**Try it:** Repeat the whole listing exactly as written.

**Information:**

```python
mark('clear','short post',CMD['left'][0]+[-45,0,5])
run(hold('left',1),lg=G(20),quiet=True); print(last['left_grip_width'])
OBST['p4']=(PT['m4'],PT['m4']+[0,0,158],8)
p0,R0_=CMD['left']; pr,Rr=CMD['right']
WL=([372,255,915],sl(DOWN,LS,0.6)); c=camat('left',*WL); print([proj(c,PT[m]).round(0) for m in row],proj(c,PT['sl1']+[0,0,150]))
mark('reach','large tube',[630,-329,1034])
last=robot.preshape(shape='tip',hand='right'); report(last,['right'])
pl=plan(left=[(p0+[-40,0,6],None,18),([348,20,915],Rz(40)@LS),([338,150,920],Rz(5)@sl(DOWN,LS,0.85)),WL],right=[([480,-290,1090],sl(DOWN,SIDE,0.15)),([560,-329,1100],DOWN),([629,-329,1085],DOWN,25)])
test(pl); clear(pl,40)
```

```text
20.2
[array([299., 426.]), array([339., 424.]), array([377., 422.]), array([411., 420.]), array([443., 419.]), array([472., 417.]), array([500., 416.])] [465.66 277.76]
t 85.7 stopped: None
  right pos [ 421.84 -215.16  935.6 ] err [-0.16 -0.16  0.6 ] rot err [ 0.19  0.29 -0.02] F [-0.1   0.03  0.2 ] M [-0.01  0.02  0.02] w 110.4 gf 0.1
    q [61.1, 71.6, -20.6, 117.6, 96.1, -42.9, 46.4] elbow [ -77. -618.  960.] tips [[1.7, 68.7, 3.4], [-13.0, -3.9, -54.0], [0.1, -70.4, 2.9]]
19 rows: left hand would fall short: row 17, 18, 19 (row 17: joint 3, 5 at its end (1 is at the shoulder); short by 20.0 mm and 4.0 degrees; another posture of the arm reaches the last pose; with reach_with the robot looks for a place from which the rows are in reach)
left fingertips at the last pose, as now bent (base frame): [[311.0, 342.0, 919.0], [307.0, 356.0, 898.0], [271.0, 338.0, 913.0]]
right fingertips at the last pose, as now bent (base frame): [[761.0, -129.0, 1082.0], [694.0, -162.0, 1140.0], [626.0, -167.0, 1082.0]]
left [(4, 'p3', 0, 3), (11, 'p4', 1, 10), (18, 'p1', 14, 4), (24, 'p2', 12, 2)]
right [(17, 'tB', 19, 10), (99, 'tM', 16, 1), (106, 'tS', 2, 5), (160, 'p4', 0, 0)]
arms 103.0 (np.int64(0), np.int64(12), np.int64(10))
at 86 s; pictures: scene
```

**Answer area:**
```python
mark('clear','short post',CMD['left'][0]+[-45,0,5])
run(hold('left',1),lg=G(20),quiet=True); print(last['left_grip_width'])
OBST['p4']=(PT['m4'],PT['m4']+[0,0,158],8)
p0,R0_=CMD['left']; pr,Rr=CMD['right']
WL=([372,255,915],sl(DOWN,LS,0.6)); c=camat('left',*WL); print([proj(c,PT[m]).round(0) for m in row],proj(c,PT['sl1']+[0,0,150]))
mark('reach','large tube',[630,-329,1034])
last=robot.preshape(shape='tip',hand='right'); report(last,['right'])
pl=plan(left=[(p0+[-40,0,6],None,18),([348,20,915],Rz(40)@LS),([338,150,920],Rz(5)@sl(DOWN,LS,0.85)),WL],right=[([480,-290,1090],sl(DOWN,SIDE,0.15)),([560,-329,1100],DOWN),([629,-329,1085],DOWN,25)])
test(pl); clear(pl,40)
```

```text
20.2
[array([299., 426.]), array([339., 424.]), array([377., 422.]), array([411., 420.]), array([443., 419.]), array([472., 417.]), array([500., 416.])] [465.66 277.76]
t 85.7 stopped: None
  right pos [ 421.84 -215.16  935.6 ] err [-0.16 -0.16  0.6 ] rot err [ 0.19  0.29 -0.02] F [-0.1   0.03  0.2 ] M [-0.01  0.02  0.02] w 110.4 gf 0.1
    q [61.1, 71.6, -20.6, 117.6, 96.1, -42.9, 46.4] elbow [ -77. -618.  960.] tips [[1.7, 68.7, 3.4], [-13.0, -3.9, -54.0], [0.1, -70.4, 2.9]]
19 rows: left hand would fall short: row 17, 18, 19 (row 17: joint 3, 5 at its end (1 is at the shoulder); short by 20.0 mm and 4.0 degrees; another posture of the arm reaches the last pose; with reach_with the robot looks for a place from which the rows are in reach)
left fingertips at the last pose, as now bent (base frame): [[311.0, 342.0, 919.0], [307.0, 356.0, 898.0], [271.0, 338.0, 913.0]]
right fingertips at the last pose, as now bent (base frame): [[761.0, -129.0, 1082.0], [694.0, -162.0, 1140.0], [626.0, -167.0, 1082.0]]
left [(4, 'p3', 0, 3), (11, 'p4', 1, 10), (18, 'p1', 14, 4), (24, 'p2', 12, 2)]
right [(17, 'tB', 19, 10), (99, 'tM', 16, 1), (106, 'tS', 2, 5), (160, 'p4', 0, 0)]
arms 103.0 (np.int64(0), np.int64(12), np.int64(10))
at 86 s; pictures: scene
```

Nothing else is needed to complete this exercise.